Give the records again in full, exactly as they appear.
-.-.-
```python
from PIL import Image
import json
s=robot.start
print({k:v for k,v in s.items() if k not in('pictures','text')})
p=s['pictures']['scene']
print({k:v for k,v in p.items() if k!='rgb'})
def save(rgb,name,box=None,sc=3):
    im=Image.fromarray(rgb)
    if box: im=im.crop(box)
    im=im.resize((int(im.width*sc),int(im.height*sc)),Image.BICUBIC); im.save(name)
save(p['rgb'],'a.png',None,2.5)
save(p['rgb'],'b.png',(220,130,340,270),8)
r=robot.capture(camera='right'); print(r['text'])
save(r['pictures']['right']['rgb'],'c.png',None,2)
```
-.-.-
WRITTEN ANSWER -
```python
from PIL import Image
import json
s=robot.start
print({k:v for k,v in s.items() if k not in('pictures','text')})
p=s['pictures']['scene']
print({k:v for k,v in p.items() if k!='rgb'})
def save(rgb,name,box=None,sc=3):
    im=Image.fromarray(rgb)
    if box: im=im.crop(box)
    im=im.resize((int(im.width*sc),int(im.height*sc)),Image.BICUBIC); im.save(name)
save(p['rgb'],'a.png',None,2.5)
save(p['rgb'],'b.png',(220,130,340,270),8)
r=robot.capture(camera='right'); print(r['text'])
save(r['pictures']['right']['rgb'],'c.png',None,2)
```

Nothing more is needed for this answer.